Seems like it's been a year since I blogged anything...or maybe it's just that a year's worth of crap has happened in what seems like such a short time. Dunno. What I DO know is that I'm gettin' old..and it's becoming more and more apparent every day!
I'm of that group of women who's motto has always been, "If you can still walk and the bone's not pokin' out, you're fine. Get on with your life." I'm that way with MYSELF, not with the kids or even Josh. Just me. I think that's what moms just do...put ourselves on the back burner for the sake of our families.....they always come first. "Mom" should be synonymous with "sacrifice". It's just what we do. Moms rock.
However, about a month ago, I sat straight up in bed at about midnite...it felt like someone had dropped a cinder block on my chest. NOT a good feeling. I sat there for a second, waiting on the pain to pass. It didn't. I thought, "Well, it's just the way I'm sittin'. I'll get up and move around and I'll be just fine." So, I got up quietly (PRIDE in the way of freakin' smooth out), walked into the living room and realized something was bad wrong. I couldn't breath and the pain wasn't showing the slightest sign of receding.
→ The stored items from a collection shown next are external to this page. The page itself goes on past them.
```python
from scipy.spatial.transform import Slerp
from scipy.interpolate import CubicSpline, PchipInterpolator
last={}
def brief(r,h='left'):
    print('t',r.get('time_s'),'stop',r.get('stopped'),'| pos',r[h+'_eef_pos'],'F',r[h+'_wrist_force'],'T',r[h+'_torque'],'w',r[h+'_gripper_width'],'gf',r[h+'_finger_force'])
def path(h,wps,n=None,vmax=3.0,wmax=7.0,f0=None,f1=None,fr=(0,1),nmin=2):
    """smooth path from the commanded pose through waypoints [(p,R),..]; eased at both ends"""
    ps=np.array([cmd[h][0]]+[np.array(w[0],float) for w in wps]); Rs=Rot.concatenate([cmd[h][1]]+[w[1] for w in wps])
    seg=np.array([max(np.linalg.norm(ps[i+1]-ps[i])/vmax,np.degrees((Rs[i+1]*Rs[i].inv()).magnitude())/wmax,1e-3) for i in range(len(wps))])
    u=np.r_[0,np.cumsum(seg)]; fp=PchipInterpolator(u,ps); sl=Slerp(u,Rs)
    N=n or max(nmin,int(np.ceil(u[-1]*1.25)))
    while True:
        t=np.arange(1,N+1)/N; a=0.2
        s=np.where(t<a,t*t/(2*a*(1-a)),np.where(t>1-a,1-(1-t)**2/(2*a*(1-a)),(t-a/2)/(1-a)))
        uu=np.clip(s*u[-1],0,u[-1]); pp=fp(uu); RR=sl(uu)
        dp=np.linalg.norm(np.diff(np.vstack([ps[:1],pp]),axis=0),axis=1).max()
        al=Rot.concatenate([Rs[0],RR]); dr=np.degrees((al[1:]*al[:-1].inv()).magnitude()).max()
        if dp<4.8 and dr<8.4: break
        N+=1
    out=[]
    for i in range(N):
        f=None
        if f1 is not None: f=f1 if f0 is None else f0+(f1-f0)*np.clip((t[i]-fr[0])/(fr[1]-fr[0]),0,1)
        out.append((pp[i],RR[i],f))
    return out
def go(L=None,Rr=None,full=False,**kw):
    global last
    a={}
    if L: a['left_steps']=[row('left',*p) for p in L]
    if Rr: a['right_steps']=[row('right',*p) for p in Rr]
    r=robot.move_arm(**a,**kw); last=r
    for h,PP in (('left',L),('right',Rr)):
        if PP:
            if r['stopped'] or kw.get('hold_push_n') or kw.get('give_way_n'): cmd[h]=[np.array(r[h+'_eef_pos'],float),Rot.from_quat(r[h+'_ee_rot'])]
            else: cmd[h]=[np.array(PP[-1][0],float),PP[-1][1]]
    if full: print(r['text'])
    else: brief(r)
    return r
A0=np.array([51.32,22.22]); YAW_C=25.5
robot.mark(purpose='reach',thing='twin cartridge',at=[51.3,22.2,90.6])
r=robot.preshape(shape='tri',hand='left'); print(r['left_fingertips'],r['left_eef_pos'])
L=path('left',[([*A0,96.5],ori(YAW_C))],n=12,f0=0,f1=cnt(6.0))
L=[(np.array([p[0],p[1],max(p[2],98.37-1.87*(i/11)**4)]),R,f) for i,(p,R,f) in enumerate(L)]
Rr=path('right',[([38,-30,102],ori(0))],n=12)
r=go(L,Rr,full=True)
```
Of course, your mind goes a million miles a minute and I was thinkin' about 30 different things every second or so. I was pretty sure I was havin' a heart attack.
Husband's have this intuition thing that kicks in...but never until the last moment, it seems. I turned around to go get Josh and he was just there. The panic must have been evident in my eyes cuz I instantly saw it reflected in his which just made me panic more, which made him panic more...it escalated in no time flat to a yelling match about the emergency room. I didn't put up much of a fight...I couldn't breathe for one and, second, I was sorta scared I might be dying. No bones, blood, or babies tryin' to come out but I was A-OK with going to the hospital, suddenly.
Of course, by the time we got to the ER 20 minutes later, I was better and refused to go in. :) Have I mentioned I have a slight fear of doctors and hospitals????? Anyway, I did go to the doctor the next day...TWICE because the attacks would not stop. They checked my heart and lungs and said everything looked good...that was that, the pain subsided and I didn't think a whole lot more about it beyond the scariness of the whole incident. Did some research and decided I probably had reflux or a hiatal hernia. I'm so good with the self-diagnosis thing, you see.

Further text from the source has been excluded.